Le borse sono in una fase di salita che usa come propellente la liquidità delle banche centrali. La borsa italiana ha guadagnato più punti delle altre perché alcuni razionalmente hanno comprato l’idea che con un governo si esca dallo stallo e si possa cercare di limitare i danni, mentre altri, euforicamente, giurano che ora ci incamminiamo verso la soluzione al seguito di Letta. Altri ancora, increduli, saranno saltati sul carro e avranno comprato indistintamente azioni e obbligazioni ricordando che “trend is your friend”. Gli ultimi invece son quelli che non credono che questa salita abbia un fondamento e che sono rimasti con liquidità. Sinora hanno perso, perché il mercato ha sempre ragione e chi ha comprato sinora ha guadagnato. Hanno perso però senza rimpianti: mettere capitali su una scia, senza basi, porta prima o poi ad affondare.

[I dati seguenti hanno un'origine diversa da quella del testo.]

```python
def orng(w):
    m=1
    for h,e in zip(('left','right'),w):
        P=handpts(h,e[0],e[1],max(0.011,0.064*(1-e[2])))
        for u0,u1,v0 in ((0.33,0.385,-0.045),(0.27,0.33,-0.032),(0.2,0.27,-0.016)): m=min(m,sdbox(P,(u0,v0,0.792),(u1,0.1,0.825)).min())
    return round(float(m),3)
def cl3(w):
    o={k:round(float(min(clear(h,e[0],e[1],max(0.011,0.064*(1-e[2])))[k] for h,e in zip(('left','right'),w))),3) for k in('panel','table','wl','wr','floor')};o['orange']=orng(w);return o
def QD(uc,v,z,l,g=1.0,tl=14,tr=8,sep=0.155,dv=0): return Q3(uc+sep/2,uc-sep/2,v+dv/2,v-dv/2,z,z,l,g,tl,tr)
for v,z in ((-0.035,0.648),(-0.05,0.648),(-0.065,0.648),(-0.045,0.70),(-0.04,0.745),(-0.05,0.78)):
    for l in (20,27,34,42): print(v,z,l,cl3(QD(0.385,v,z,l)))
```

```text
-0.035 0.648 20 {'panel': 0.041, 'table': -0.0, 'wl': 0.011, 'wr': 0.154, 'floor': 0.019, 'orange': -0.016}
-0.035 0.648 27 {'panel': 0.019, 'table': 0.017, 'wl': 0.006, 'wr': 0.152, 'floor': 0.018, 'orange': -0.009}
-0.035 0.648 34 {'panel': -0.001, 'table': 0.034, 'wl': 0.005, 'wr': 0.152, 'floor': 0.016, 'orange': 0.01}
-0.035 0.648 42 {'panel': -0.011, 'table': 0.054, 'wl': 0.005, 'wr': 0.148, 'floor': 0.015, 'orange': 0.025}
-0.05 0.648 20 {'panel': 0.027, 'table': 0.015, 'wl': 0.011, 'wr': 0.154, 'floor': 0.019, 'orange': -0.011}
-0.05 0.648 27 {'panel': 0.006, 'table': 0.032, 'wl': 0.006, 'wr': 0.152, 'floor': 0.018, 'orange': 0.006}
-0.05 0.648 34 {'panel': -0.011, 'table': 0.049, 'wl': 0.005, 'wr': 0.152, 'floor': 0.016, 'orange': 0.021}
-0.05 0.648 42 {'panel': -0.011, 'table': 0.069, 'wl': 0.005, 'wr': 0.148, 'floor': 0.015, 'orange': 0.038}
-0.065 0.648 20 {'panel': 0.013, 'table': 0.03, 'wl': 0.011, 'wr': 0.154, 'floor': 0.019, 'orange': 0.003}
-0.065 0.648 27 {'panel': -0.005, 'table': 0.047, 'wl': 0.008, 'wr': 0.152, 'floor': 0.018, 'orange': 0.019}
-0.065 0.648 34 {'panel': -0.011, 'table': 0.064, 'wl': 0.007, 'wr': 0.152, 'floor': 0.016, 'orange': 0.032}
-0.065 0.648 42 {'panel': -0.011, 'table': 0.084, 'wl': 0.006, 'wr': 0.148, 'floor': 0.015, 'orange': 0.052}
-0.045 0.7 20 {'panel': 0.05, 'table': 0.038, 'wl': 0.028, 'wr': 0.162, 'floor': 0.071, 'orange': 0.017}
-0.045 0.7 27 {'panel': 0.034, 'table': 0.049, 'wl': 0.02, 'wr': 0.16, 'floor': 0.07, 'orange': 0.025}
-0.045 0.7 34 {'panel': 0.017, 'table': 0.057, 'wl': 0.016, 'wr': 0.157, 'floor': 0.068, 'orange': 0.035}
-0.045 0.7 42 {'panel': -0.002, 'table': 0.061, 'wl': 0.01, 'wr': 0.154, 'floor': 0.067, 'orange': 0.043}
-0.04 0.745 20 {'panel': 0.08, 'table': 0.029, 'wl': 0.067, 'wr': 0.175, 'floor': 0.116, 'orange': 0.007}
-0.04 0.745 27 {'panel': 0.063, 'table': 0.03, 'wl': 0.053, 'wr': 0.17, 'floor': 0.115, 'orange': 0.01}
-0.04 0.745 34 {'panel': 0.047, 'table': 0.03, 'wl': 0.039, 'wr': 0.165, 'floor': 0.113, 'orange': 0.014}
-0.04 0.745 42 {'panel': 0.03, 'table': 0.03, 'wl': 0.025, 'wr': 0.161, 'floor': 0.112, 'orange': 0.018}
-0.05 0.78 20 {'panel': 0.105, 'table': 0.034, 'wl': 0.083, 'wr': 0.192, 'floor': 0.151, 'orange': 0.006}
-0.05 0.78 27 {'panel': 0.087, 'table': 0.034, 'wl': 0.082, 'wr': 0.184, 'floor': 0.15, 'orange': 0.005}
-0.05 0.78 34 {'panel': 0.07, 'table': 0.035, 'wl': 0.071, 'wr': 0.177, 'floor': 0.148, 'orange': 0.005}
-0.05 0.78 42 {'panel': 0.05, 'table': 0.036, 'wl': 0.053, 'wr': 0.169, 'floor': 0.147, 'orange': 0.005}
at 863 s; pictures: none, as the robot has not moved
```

Per mantenere questa corsa così ampia e travolgente, i mercati in generale avranno bisogno di soddisfare la dipendenza da liquidità di cui soffrono. Vedremo giovedì se la Bce continuerà ad alimentarla o se opterà per un modesto taglio dello 0,25% al metadone. Per mantenere questa sovraperformance rispetto agli altri mercati, l’Italia dovrà portare sul piatto risultati fatti di migliori previsioni per il Pil e per l’occupazione. Se i risultati mancheranno, questa salita non potrà continuare ingiustificatamente e, finito l’entusiasmo, i prezzi dovranno riallinearsi ai dati macroeconomici e alle loro stime.